The loss of a landmark

MY INTRODUCTION to the Atlantic Monthly came in late 1981, when the magazine published one of its most famous articles, "The Education of David Stockman," by William Greider. There’s more than a little irony in that. The article, in which Stockman, Ronald Reagan’s first budget chief, revealed the cynicism at the heart of Reaganomics, could not have been more Washington-centric, and Greider himself was on staff at the Washington Post. So perhaps I should see the Atlantic’s actual move to Washington — announced last week by its owner of six years, David Bradley — as inevitable. I don’t. Instead, I’m sad and even outraged.

Inside-the-Beltway as Greider’s piece may have been, it also demonstrated that an outsider’s perspective was perhaps a necessary element in exposing Reagan’s tax cuts as a fraud. From faraway Boston, the Atlantic was speaking truth to power, just as it had in its founding years, when its principal mission was to denounce slavery. Now Bradley, who has some 300 employees working for him in Washington at publications such as National Journal and the Hotline, has decided he can no longer countenance allowing 37 people to toil away in the North End. Moving those positions (it seems likely that few of the people who actually hold those jobs will uproot themselves) will allow the money-losing Atlantic to achieve "economies of intellect," Bradley told the Washington Post, whatever that is supposed to mean.

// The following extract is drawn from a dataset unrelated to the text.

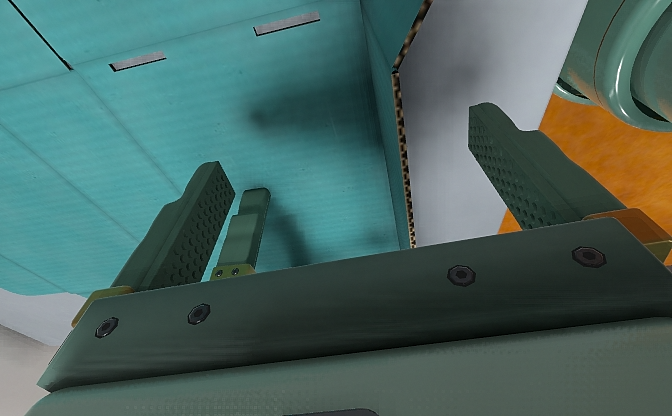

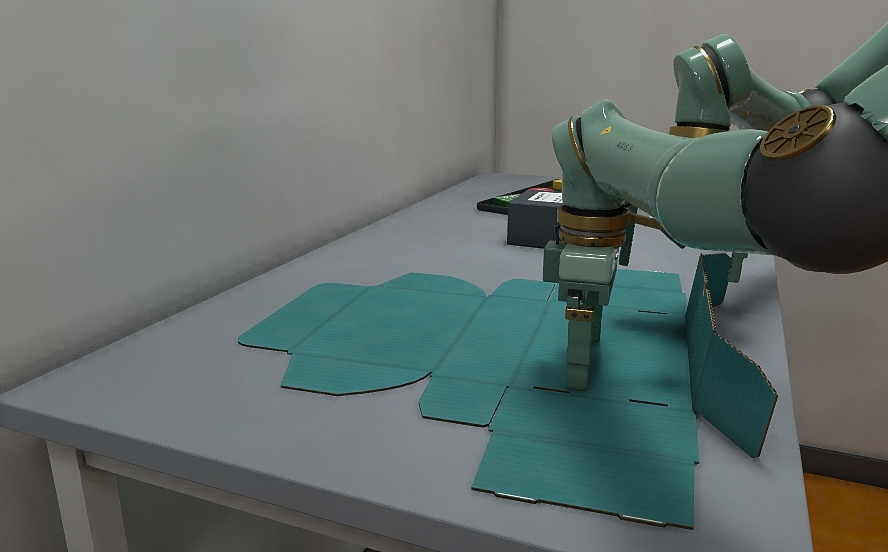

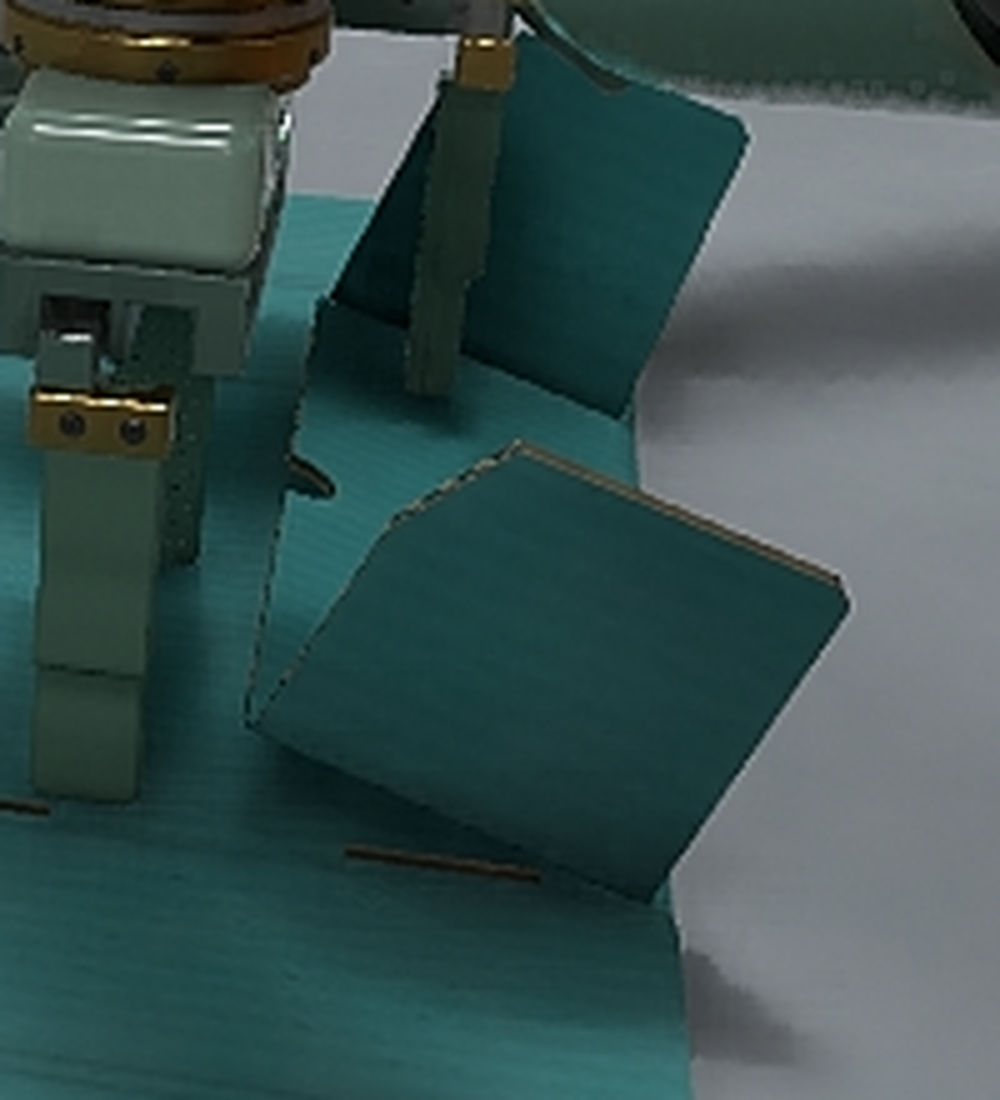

In retrospect, it seems clear that the death of Michael Kelly had a lot to do with last week’s announcement. When Bradley bought the Atlantic and put native Washingtonian Kelly in charge, the rumors immediately began to fly that the magazine would move to the nation’s capital. Instead, Kelly loved it here, buying a huge place in Swampscott near the ocean and commuting between Boston and Washington, where he held supervisory responsibilities for National Journal. But in 2003 Kelly stepped aside as editor to cover the war in Iraq, where he was killed when the Humvee in which he was riding came under fire. Within months of Kelly’s death, Bradley acknowledged that the Washington move had become a distinct possibility. "My original thinking (and statement) was that Atlantic would remain in Boston. As it remains," Bradley told me by e-mail. "The problem, principally for my account, is that I’m finding it hard to lead a culture at such distance" (see "Don’t Quote Me," News and Features, October 24, 2003).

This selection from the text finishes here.